Supreme Court, Appellate Division, Second Department, New York.
Nov 21, 2012
100 A.D.3d 933 (N.Y. App. Div. 2012)

Opinion

2012-11-21

The PEOPLE, etc., respondent, v. Isaac RAY, appellant.

Beverly Van Ness, New York, N.Y., for appellant, and appellant pro se. Kathleen M. Rice, District Attorney, Mineola, N.Y. (Judith R. Sternberg and Barbara Kornblau of counsel; Danielle Shure and Jordan Hoch on the brief), for respondent.



Beverly Van Ness, New York, N.Y., for appellant, and appellant pro se. Kathleen M. Rice, District Attorney, Mineola, N.Y. (Judith R. Sternberg and Barbara Kornblau of counsel; Danielle Shure and Jordan Hoch on the brief), for respondent.
WILLIAM F. MASTRO, J.P., REINALDO E. RIVERA, CHERYL E. CHAMBERS, and PLUMMER E. LOTT, JJ.

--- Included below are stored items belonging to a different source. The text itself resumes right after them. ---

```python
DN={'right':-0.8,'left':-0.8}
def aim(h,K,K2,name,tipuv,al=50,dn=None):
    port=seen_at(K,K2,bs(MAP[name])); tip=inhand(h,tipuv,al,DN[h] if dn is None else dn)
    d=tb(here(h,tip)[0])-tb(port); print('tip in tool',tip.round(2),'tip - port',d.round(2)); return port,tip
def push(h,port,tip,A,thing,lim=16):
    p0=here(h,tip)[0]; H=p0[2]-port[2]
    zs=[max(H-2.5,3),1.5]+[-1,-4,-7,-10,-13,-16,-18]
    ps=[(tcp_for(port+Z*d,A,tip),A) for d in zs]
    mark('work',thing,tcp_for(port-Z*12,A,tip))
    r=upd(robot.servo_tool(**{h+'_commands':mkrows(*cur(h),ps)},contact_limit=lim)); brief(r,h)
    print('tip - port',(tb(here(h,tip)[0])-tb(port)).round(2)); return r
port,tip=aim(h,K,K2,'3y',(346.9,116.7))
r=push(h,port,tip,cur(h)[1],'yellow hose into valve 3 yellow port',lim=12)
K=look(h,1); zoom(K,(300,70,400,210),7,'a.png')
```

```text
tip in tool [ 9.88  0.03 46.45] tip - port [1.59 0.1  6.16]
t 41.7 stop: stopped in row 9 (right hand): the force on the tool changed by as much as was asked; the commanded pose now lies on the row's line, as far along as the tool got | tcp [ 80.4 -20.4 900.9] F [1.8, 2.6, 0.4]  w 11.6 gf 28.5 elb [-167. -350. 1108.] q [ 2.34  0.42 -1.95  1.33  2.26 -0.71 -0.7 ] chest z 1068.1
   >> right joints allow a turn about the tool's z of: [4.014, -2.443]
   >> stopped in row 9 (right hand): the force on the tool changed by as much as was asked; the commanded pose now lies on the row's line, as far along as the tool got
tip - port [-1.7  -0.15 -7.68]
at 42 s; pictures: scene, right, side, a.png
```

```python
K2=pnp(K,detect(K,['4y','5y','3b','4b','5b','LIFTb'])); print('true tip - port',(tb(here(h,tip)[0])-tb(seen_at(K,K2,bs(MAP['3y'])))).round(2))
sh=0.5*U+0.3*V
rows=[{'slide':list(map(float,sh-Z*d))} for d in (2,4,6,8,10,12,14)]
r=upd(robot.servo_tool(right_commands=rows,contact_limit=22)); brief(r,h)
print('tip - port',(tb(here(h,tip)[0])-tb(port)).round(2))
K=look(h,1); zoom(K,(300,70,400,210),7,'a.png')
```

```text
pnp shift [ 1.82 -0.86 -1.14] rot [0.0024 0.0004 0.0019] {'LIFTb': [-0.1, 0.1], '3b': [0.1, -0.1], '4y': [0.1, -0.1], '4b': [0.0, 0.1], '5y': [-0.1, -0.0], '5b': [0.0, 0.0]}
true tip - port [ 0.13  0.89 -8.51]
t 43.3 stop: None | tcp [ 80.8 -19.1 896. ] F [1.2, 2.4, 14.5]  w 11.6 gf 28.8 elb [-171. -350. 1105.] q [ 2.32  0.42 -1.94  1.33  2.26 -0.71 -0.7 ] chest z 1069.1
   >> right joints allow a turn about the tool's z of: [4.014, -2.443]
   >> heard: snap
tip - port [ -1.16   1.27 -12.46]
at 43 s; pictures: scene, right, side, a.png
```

Appeal by the defendant from a judgment of the Supreme Court, Nassau County (Robbins, J.), rendered September 7, 2010, convicting him of burglary in the second degree and criminal mischief in the fourth degree, upon a jury verdict, and imposing sentence.

ORDERED that the judgment is affirmed.

The defendant's contention that the Supreme Court improperly permitted Detective Jeffrey Gross, who was not a witness to the crime in question, to testify that, in his opinion, the person depicted in a surveillance video was the defendant, is unpreserved for appellate review ( seeCPL 470.05[2]; People v. Serrano, 74 A.D.3d 1104, 1106, 904 N.Y.S.2d 711;People v. Kelly, 67 A.D.3d 706, 707, 886 N.Y.S.2d 899). In any event, the defendant's contention is without merit, as the opinion testimony of Detective Gross, who had encountered the defendant on numerous occasions over more than 15 years, was of assistance to the jury, particularly since the defendant had changed his appearance after the commission of the crime ( see People v. Rivera, 259 A.D.2d 316, 317, 684 N.Y.S.2d 787;People v. Morgan, 214 A.D.2d 809, 810, 625 N.Y.S.2d 673;People v. Russell, 165 A.D.2d 327, 332, 567 N.Y.S.2d 548,affd.79 N.Y.2d 1024, 584 N.Y.S.2d 428, 594 N.E.2d 922).

Contrary to the defendant's contention, the Supreme Court did not improvidently exercise its discretion in denying his motionfor a mistrial following testimony from Detective Rhoderick Barrett that, during the course of the investigation, he “went through some of the old burglary cases.” The Supreme Court sustained defense counsel's immediate objection, struck the statement, and gave a prompt curative instruction, which was sufficient to alleviate any prejudice ( see People v. Hicks, 84 A.D.3d 1402, 1402–1403, 924 N.Y.S.2d 551;People v. Brescia, 41 A.D.3d 613, 613–614, 836 N.Y.S.2d 432).

The defendant received meaningful representation ( see People v. Benevento, 91 N.Y.2d 708, 712, 674 N.Y.S.2d 629, 697 N.E.2d 584;People v. Baldi, 54 N.Y.2d 137, 147, 444 N.Y.S.2d 893, 429 N.E.2d 400).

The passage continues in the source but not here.